Yup, second easiest schedule the rest of the way, right? Except for one thing: last season this team was swept by the Padres when they were still awful, while the Mets had Reyes, Beltran, and Delgado healthy. So the Mets are the easy schedule.

Don't blame yourself. This franchise makes suckers out of all of us at one point or another. Heck, if there was anyone who was going to bring back sunshine, surely it was Nelson Figueroa, who just a week earlier was in Buffalo giving out hats and signed baseballs to a Brooklyn youth service team and letting them on to the field to tell stories of a long and winding baseball career. (Think of the good you can do when Tony Bernazard isn't around to tell kids to "get the f**k off my field!") So if good karma counted in pitching performance, Figgy would pitch a no-hitter every time out.

But God placed a veto on all good karma for the Mets the moment that Bernazard cursed out the Brooklyn Cyclones' team chaplain. Hence, Nelson Figueroa couldn't deliver another feel good story. Instead, he gave up six runs in five outs including two homers to Mark Reynolds, who had four in his three games here at Citi Field while the highest slugging Met has five in this building all season. So God at least had the compassion to let Reynolds sit for a game while he was here. But in terms of wins, He isn't helping ... don't bother asking. And don't bother asking Satan for victories in exchange for your soul. He's too busy writing Chipper Jones' hall of fame induction speech to negotiate with you. Hence you have the New York Mets ... Once and forever, the official franchise of purgatory.

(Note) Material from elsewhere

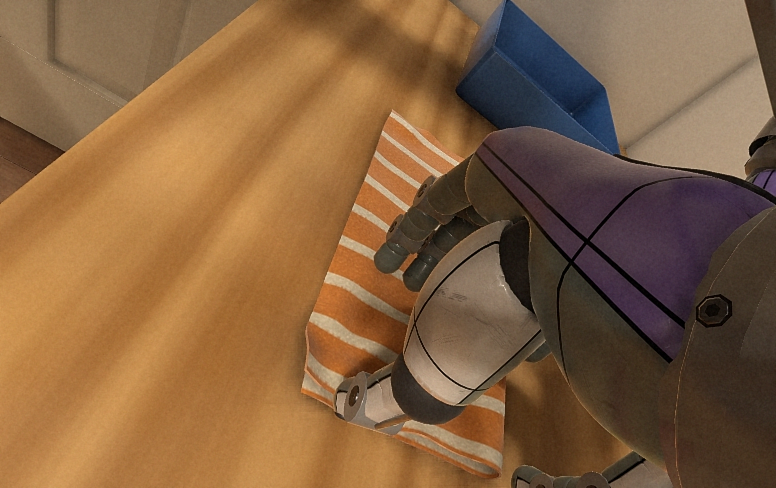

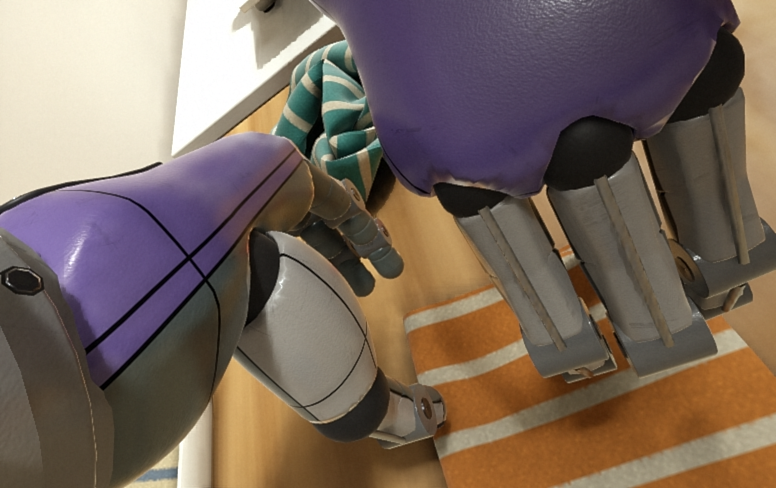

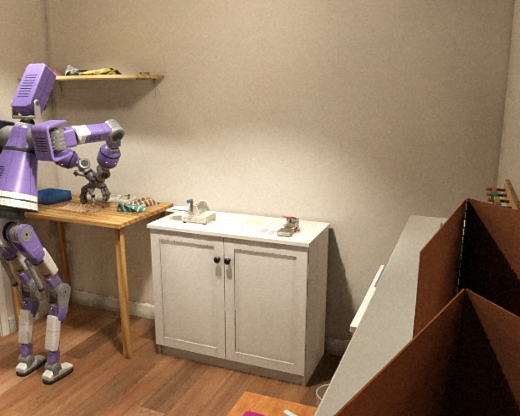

Purgatory is kind of like a place for a purification process. The Mets apparently have a lot of purification ahead of them, as they seemingly intend to operate next season with a $100 million payroll. Well, if that's true, then by these calculations the Mets are going to bring back Shane Spencer and Karim Garcia to back up and surround Johan Santana. Can't wait for Frankie Rodriguez's trade request after he goes two months without a save chance next season. Makes you wonder if the Mets just shouldn't Piratize the whole thing rather than create the illusion of championship aspirations and finish 79-83 every season from now until the end of time. Just like purgatory.

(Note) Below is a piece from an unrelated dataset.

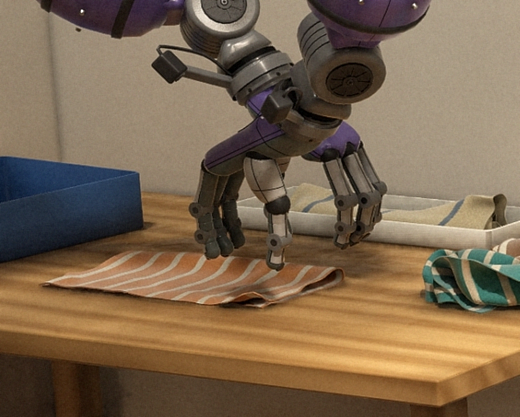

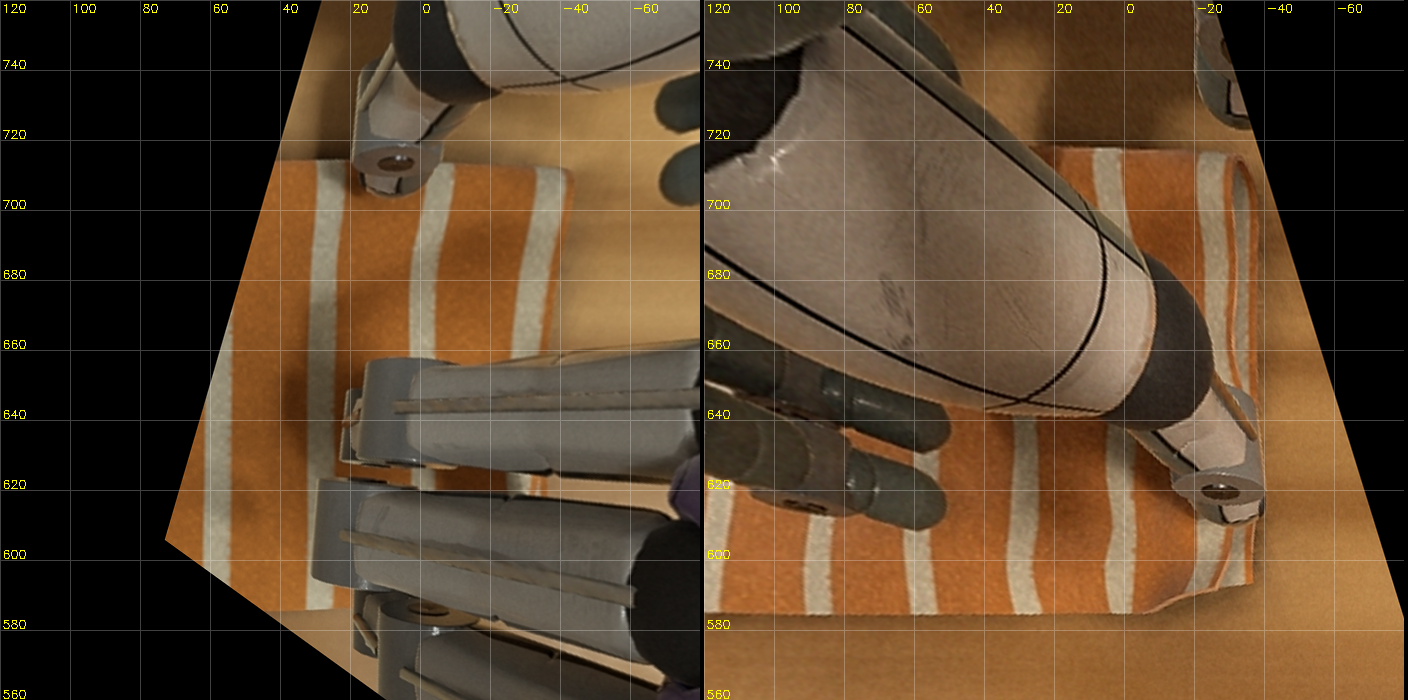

Oh, and in purgatory, the Dow is always down, the Shake Shack is just so-so, and everyone is 2-3 weeks away from returning to the field. Forever.

Sunday, August 02, 2009

Pat Misch And The Opaque Sun

The day started with a rain delay, during which SNY showed a Mets Classic that started this way:
"The sun is shining bright, and the Mets come home as the best team in the National League."
That was May 29th, 2007. A stark contrast from August 2nd, 2009, where the day started by raining cats and dogs, the Mets not being best team in the National League, and being involved in a death struggle against the Arizona Diamondbacks for the seventh place spot in the wild card race.

Who knew the real depression would start when the sun came out.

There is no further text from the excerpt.